Both hands on the wheel. 10 and 2. Especially in the rain.

Wednesday, June 25, 2008

Sometimes you think you're a pimp...


...and oftentimes that's when you get knocked the fuck out. Like Saturday for instance. CBrown and I headed up to Avery Trace completely confident that we were about to cash in on a solid climbing race paying 20 deep...with a cat 2 bonus on top of that. Easy money. Here's how it all went down: We got absolutely rocked. No one in the top 20. No money.

The course was one huge loop- no multiple laps...which meant two things for certain: 1. I would not get lapped. 2. I would not take a free lap. This was an adjustment for me, as I've been known to do both. So apparently lots of guys thought we needed to race this thing like a Tour stage....full gas to the base of the climbs and even faster up them. I personally thought it was a bit much. And Olheiser seemed to think he needed to race it like a TT stage. His one man train (engine, boxcars, and caboose) left the station a handful of miles in, never to be seen again. I'm done trying to figure out how. Much like Hoppy and kinda like the Mainstay, he's got stripes. That I do know.

Who brought home the bacon on this day? Corky did. 5th place in the 4's...and 30 bucks. The Tuesday Nite Yard Sale had a good ride as well, but brought home no bacon. He clearly left it all on the road; as evident by his post-race scolding of a statue for being out in the rain with a laptop. It should also be noted that CBrown exacted some revenge on the masters field on Sunday for Saturday's P1/2 shortcomings. He's the newly crowned masters 30+ TN state criterium champ. Congrats my man!

I neither raced, nor won anything on Sunday. Kinda like Saturday.

Wednesday, June 18, 2008

The Mainstay's racially misguided frisbee returns to Candler Park























The Mainstay and his famously dangerous frisbee will be making yet another appearance at Candler Park this weekend at the Midsummer Music Fest. Drivin' N' Cryin' starts at 7. Blues Traveler at 9. Come one, come all. And wear a helmet if you know what's good for you.

Please note that the Mainstay's savage tan will likely eclipse that of 420 fest. The boiled lobster will be back! Sounds like he's been throwing himself a 2nd bachelor party at the family vacation this week in Hilton Head. It's only Wednesday and he's on his 3rd case of beer. It should also be noted that he shotgunned 7 beers before 3pm on Tuesday. You heard me. A 30 year old man shotgunning beers...at the family vacation.

The Rome race should go pretty well next weekend.

Tuesday, June 17, 2008

Malachi, you're late for your podium!

Where are you? Second place to the podium please....















Is that you, Malachi? Nope, he's not here....

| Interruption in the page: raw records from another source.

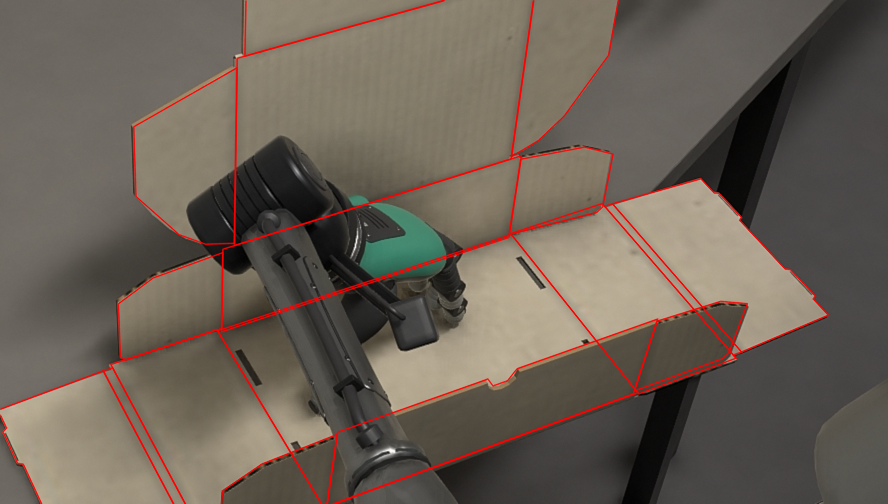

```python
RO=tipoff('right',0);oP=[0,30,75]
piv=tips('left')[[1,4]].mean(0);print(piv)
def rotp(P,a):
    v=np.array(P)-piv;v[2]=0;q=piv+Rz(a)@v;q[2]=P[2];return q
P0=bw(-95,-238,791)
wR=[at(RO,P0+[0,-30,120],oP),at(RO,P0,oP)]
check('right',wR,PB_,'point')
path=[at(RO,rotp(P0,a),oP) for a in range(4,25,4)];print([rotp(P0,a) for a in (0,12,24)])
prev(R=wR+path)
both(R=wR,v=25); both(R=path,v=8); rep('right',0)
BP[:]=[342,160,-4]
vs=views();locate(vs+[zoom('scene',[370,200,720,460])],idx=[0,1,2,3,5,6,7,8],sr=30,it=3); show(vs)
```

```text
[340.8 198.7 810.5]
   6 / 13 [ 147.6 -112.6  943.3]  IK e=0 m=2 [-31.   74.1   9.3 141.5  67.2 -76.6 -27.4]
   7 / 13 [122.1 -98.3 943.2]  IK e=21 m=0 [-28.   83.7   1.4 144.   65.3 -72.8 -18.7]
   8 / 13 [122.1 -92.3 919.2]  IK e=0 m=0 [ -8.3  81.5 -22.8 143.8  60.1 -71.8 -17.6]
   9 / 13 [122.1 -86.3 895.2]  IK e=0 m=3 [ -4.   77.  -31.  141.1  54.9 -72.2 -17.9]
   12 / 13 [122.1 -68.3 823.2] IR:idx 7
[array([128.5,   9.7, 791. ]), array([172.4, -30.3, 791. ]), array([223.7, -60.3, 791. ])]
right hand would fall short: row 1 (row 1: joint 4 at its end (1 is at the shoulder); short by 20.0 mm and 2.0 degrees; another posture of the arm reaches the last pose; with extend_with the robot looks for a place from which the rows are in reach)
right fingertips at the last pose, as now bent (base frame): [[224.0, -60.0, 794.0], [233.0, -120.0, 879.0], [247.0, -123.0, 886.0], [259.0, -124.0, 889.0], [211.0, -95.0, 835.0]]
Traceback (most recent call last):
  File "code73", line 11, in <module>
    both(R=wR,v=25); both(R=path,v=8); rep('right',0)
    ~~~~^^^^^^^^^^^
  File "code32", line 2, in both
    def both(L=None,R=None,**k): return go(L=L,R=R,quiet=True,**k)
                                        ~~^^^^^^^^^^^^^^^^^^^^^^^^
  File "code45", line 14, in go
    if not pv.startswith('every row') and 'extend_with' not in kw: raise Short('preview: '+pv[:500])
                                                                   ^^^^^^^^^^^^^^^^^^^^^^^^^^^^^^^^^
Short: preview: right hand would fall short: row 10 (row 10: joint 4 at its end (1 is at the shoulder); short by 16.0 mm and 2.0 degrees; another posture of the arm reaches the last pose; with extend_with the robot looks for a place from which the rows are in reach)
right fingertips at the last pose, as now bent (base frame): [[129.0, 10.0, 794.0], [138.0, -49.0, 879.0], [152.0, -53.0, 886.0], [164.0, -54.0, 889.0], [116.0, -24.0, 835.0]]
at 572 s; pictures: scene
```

There you are! But why is that 9 year old STILL kicking your ass? Did you beat him up and take his sparkling grape juice from him? And why are you wearing your wife's kit?! Seriously, I thought The Imposter, Esq. was the only guy that pulled that sort of shit (it should be noted that Trashman busted him riding in his Ladyfriend's kit this weekend....and photos would indicate that this wasn't the first offense).

Monday, June 16, 2008

Wednesday, June 4, 2008

All up in my kitchen




You're gonna have good days, and you're gonna have bad days...and you're gonna have days when your house gets hit with a fucking Ford F250. Like yesterday, for instance. Seriously, what the fuck? My house was hit by a truck. And I had to wait in gridlock traffic (due to the scene in front of my own house) just to get there to assess the damage. You would've thought it was 9-11 on Church Street. It's no secret that I'm not a fan of traffic to begin with...so just add in the fact that I know that I have a pickup all up in my kitchen; and I'm in gridlock just trying to get there. Normally when I reach this state (traffic, minus the truck vs. house incident), I pull over and pick up a six pack. Unfortunately, there was not a beer store in the 200 yards between my sedentary vehicle and my house. I would've shotgunned all 6 of them, plus one or two of the warm ones from beneath my drivers seat. Fortunately, the end result is not as bad as this pic looks, and there is no structural damage to the house. The guy's front axle came to rest on the concrete foundation that holds up the side steps....which left the bumper inches from my kitchen wall. Which left me inches from a Geico-funded major kitchen renovation.